Dubois expanded on the switch in trainers from Martin Bowers to the father and son combination.
“Mark and Jimmy bring a wealth of experience of big fights and boxing knowledge and can help with all the areas I might have missed or need to cover. Jimmy Tibbs is part of the old school era. He trained the likes of Frank Bruno. I look at that as inspirational. Even now I look at Frank’s fights and get a buzz. Now, to be trained by him and his son, you’ll see something new from me.”
With Martin and brother Tony Bowers still guiding Dubois’s management for the next three years, the split has been amicable.
“They still have an influence in my career,” Dubois explained. “They’re still my managers. We haven’t completely cut ties, it’s just a new trainer I wanted to try out. We [Dubois and Martin Bowers] had three wonderful years together and have been on some great adventures. Some real good times to reflect on.”
With rumors of Dubois making an official return to the ring in May, the heavy-handed Londoner confirmed his long-term goals haven’t changed.

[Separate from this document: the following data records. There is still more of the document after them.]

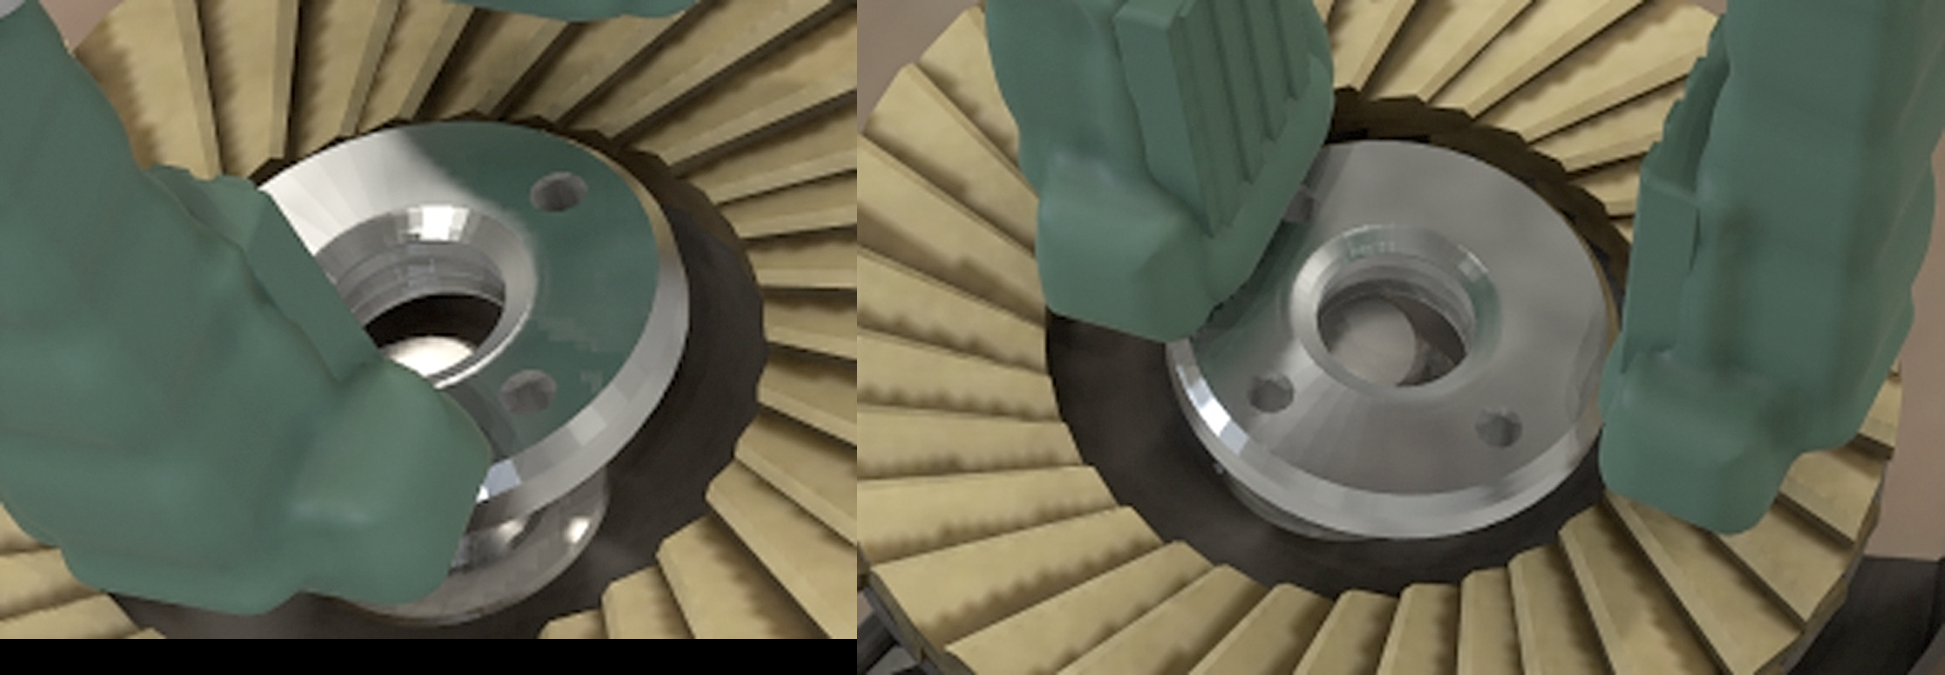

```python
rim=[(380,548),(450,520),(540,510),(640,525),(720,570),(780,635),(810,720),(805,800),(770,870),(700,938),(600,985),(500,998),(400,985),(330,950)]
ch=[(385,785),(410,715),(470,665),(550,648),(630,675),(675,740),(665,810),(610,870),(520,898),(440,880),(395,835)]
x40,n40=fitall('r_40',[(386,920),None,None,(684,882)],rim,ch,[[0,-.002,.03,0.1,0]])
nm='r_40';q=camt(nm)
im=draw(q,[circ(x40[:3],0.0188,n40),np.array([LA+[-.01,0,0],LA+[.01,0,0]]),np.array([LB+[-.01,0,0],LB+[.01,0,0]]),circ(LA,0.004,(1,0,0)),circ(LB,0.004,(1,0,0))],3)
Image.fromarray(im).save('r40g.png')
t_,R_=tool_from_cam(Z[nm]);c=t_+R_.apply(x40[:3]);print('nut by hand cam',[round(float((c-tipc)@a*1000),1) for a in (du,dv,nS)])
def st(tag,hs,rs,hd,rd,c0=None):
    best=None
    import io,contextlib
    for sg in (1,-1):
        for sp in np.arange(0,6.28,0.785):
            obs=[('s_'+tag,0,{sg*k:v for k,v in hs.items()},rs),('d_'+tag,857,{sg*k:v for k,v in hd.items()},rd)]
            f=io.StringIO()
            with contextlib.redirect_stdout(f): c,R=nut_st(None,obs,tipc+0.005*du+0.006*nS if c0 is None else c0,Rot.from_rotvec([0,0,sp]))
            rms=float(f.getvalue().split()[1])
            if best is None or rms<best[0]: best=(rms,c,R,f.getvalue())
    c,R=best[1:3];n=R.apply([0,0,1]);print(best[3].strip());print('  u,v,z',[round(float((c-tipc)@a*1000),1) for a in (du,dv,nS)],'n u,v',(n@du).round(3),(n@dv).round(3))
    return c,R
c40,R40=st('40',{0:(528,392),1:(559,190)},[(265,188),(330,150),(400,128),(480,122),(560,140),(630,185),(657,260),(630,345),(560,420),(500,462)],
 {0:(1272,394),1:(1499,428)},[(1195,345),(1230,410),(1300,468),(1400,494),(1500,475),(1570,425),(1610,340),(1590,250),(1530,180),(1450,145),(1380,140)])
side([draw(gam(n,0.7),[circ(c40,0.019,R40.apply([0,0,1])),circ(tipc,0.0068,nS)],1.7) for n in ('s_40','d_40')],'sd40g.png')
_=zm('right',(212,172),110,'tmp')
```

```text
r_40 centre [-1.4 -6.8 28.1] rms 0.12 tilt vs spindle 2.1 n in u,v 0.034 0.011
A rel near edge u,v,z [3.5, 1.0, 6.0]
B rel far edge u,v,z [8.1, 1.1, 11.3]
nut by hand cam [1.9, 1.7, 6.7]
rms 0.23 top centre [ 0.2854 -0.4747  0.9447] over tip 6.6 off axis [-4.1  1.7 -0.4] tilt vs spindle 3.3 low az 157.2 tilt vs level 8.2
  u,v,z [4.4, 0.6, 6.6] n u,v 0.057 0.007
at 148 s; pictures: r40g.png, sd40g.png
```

“I’m still looking to fight for a world title eventually, but I want to be in some meaningful fights when I come back, which will test me even more. I want to be better prepared for opponents like Joe and want to be able to test myself and prove to myself and everyone that I can really do something with boxing. I want to shine and show what we can bring to the table.
“My management and Frank Warren have spoken about maybe having three fights within 12 months. I want to start to work up that gravy line. I look forward to it and welcome the challenge with both hands and working on a strategy with my team of where to go next. I’m hungry, but I’m only 23 years old. There’s no rush. There’s a lot more of me to see. You’ll see an improved version of myself and far more focused than before. I’m coming back and I’m not messing about. One hundred percent.”